PhD – Musik, Tanz und soziale Strukturen in der Tango Argentino-Szene zwischen Nordost-Italien und Buenos Aires (Mattia Scassellati)

Der Tango Argentino erlebte,  nachdem er zwei Jahrzehnte lang in Vergessenheit geraten war, zur Wende der 1990er Jahre einen neuen Aufschwung. Dies wurde international durch eine wachsende Zahl von Lern- und Tanzeinrichtungen gefördert. Von da an entwickelte sich der Tango Argentino als translokale Szene und wurde rasch zu einem konsolidierten und professionalisierten Phänomen mit einer eigenen Dynamik. Viele argentinische Tänzer und Lehrer aus Buenos Aires nutzten die Chance, die dieser neue Markt bot, und beschlossen im Ausland zu arbeiten. Gründe für die besondere Bedeutung Italiens innerhalb Europas als Zielort waren u.a. privilegierende diplomatische Beziehungen zwischen diesen beiden Ländern, die ein wesentlicher Teil gemeinsamer Geschichte an der Wende des zwanzigsten Jahrhunderts verbindet.

Seit den 1990er Jahren haben sich im Nordosten Italiens vor allem die Städte Padua und Venedig auf nationaler Ebene des Status eine „Tango-Mekkas“ erworben.  Ihr Einfluss ist heute noch bis in die Umgebung von Bologna Richtung Süden und Udine Richtung zu beobachten. Das lokale Netzwerk der Tango-Communities ist hier im Vergleich zum übrigen Italien aktiver und dichter und stellt zudem einen Bezugspunkt für Tangueros aus Nachbarländern wie Österreich, Slowenien und Kroatien dar.

Heute ermöglicht die konsolidierte Beziehung des Tango Argentino zwischen Italien und Buenos Aires einen kontinuierlichen Austausch hinsichtlich Musik, Tanz und sozialen Strukturen, die letztlich die gesamte Musik- und Tanzform prägen. Wie das ganze Phänomen wirkt und funktioniert, ist das Thema meines Dissertationsprojekts. Mein Ziel ist es, den Austausch von Tango zwischen dem großen urbanen Zentrum von Buenos Aires und kleinen Zentren, die sich auf ein Gebiet im Nordosten Italiens konzentrieren, zu beleuchten und die Vermittlung und Praxis des Tanzes, die Rolle von Live-Musik-Orchestern und die soziale Interaktion zwischen professionellen Tänzern, Lehrern und Organisatoren näher zu betrachten. Ich werde auch auf relevante finanzielle und politische Aspekte sowie auf die Folgen der COVID-19-Pandemie eingehen.
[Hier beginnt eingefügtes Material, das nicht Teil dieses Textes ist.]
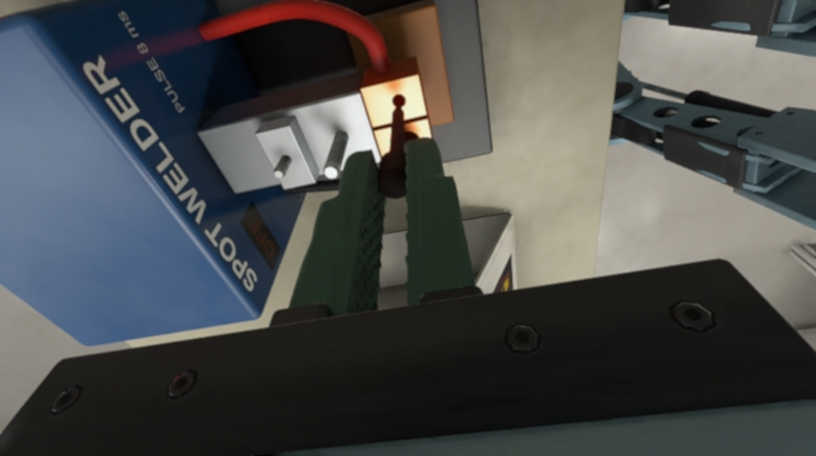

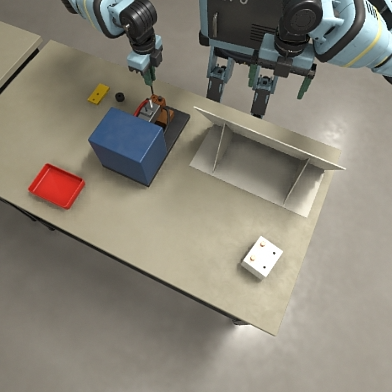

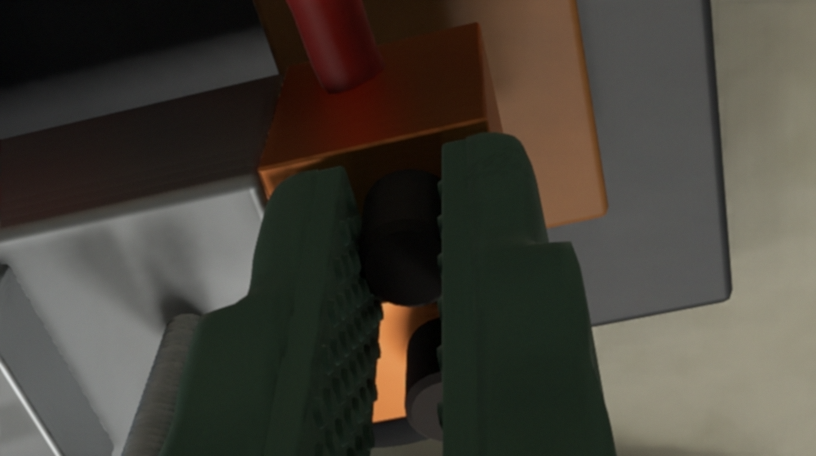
In meiner Arbeit möchte ich den Tango Argentino als translokales Phänomen am Beispiel der starken Beziehungen zwischen Buenos Aires und Italien darzustellen. Letztlich kann diese Forschung Erkenntnisse darüber liefern, wie eine Musik- und Tanzform im Austausch lebt, was die soziale Interaktion und ihre Folgen sind und welche Auswirkungen eine Pandemie auf eine Tanz-Community hat.